Today’s skiers are so freaking creative. Picture this: in this one edit, this guy does a mini-backflip 90 onto these two snow blocks at his tips and tails. His skis flex and he fluidly springs back out and busts a downhill Lincoln 90 and lands clean. And this kind of craziness is everywhere. Everyone spins off everything. You would have dug the X Games Knuckle Huck last year—an entire event dedicated to tricking off of the knuckle of a jump. Sounds basic, but it’s insane. Remember when I shot you doing the first-ever switch front flips, in 1999? Well, park skiing’s present god, Henrik Harlaut, pulled the most drawn-out nose-butter 180, pressing so hard on his flexed tips that he was completely horizontal. When he reached the knuckle, his tips released and he rotated forward into a floaty switch front. How sick is it that a version of a move you invented was one of the most mind-blowing tricks at the 2020 X Games?

Tanner had a dub switch front in his season edit last year. That’s right, he’s still skiing like a man possessed, doing dub backs off of tree transfers and stomping triple backs, too. Doubles are the new single and triples the new double. Ha—remember when you wrote an entire rap about your place in skiing in the mid-2000s to some Eminem song? I looked for it in all of your stuff when you died, but couldn’t find it; I just remember some lyric like, “All the kids want Tanner/ They look at me like I’m chopped liver!” Too bad we never shot that. There are a lot of things we didn’t get to do.

There are so many incredible skiers of every age doing incredible things, it’s impossible to keep up with who’s doing what. Veronica Paulsen—a Squaw local—stomped a huge laid-out backy into Corbet’s last year. Michelle Parker’s still crushing it and has become a ski-mountaineering badass, even skiing off the summit of Denali a couple of years ago. Remember Cody, the guy we made fun of in Hit List? He actually got really, really good and skied the sickest line ever back in 2014. I’m not even going to try to describe it. Do you have YouTube up there? Jim Morrison and Hilaree Nelson made a first descent of the Lhotse Couloir across from Everest a couple of years ago. Sit-skiers are doing corked 540s, backflips, and flatspins. Candide has morphed into a deity.
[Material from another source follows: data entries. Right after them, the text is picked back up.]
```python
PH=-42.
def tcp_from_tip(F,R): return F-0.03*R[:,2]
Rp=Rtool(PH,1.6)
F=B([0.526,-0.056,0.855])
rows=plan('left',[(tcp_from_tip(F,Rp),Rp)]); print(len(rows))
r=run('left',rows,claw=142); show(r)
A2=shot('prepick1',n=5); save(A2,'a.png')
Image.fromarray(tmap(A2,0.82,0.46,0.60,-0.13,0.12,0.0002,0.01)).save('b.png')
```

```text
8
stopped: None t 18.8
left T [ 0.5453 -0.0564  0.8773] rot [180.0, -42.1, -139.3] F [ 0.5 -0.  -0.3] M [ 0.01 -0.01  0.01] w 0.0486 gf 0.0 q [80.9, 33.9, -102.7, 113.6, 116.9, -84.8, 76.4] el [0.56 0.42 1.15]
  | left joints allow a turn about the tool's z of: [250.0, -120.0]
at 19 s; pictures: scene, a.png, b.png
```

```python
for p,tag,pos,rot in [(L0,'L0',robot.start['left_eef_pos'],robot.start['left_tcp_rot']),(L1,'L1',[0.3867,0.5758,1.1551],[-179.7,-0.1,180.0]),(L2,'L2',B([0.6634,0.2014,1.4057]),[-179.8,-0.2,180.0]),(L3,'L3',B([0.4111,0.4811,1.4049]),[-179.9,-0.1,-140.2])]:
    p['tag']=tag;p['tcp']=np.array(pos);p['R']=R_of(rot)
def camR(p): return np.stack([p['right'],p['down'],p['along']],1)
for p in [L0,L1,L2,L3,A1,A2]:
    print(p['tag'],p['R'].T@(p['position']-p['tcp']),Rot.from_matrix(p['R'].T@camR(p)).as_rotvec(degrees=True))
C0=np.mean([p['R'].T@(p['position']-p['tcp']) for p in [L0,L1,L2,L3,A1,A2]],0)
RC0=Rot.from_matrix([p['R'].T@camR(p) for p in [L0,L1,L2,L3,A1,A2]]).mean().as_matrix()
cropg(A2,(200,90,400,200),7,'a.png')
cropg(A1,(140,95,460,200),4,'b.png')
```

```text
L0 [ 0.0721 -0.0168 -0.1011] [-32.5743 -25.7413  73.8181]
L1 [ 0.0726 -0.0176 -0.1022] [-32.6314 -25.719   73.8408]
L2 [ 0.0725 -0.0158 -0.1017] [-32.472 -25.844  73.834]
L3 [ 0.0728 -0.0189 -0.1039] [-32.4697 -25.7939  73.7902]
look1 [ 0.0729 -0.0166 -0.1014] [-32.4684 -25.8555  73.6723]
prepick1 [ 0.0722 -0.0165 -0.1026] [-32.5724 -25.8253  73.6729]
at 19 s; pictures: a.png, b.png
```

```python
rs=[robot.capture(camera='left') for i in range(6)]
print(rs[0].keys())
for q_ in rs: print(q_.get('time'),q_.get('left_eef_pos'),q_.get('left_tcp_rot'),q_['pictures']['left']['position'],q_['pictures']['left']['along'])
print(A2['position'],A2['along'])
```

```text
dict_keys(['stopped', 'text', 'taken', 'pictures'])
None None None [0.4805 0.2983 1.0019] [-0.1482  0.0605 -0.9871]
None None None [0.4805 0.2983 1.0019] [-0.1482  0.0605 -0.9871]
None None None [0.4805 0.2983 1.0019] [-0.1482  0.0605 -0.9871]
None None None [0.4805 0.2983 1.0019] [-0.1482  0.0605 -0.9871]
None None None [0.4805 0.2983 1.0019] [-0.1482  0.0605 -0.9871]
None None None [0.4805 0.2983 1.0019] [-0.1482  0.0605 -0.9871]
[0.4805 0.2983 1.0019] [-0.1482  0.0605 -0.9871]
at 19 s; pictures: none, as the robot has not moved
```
No one has quite filled your class-clown role, though. You remember Colby West; he was skiing’s jester for a bit. Damn, you didn’t even stick around long enough to see “My Friend Is a Pro.” Cody’s been a joker all along, and the guy who won the Freeride World Tour two years ago, Markus Eder, is like a playful 10-year-old. But no one’s truly committed themselves to the “idiot” role like you did. We—your friends, and the sport as a whole—miss that.

We’ve also lost too many friends since you skipped out: C.R., Ingrid’s brother Arne, Kip, Timy Dutton, Rubs. That’s just our Squaw crew. There’s Jamie Pierre, Sarah Burke (!), J.P.…the list is far too long. If you happen to see any of them, can you let them know we’re thinking about all of them, too? Wait—we talked in the past about God (or lack thereof), but never about heaven. But if heaven doesn’t exist either, then how would this letter get before your eyes? Why am I even bothering writing you? To hear my own thoughts?

I might as well end here, then. By chance you are out there, somewhere, just know that our ski world isn’t the same without you. But you’d be fired up with the state of the sport, and you’d be proud of your role in getting us all there. We owe you a massive thanks.




P.S. Speaking of “owing,” a couple of years ago I was rifling through the pockets of some old ski jackets that I planned to take to Goodwill when I found a check you’d made out to me for $85. Can’t remember for the life of me what it was for, but I’m pretty sure I can’t cash it anymore. So, if and when I see you again, you owe me $85.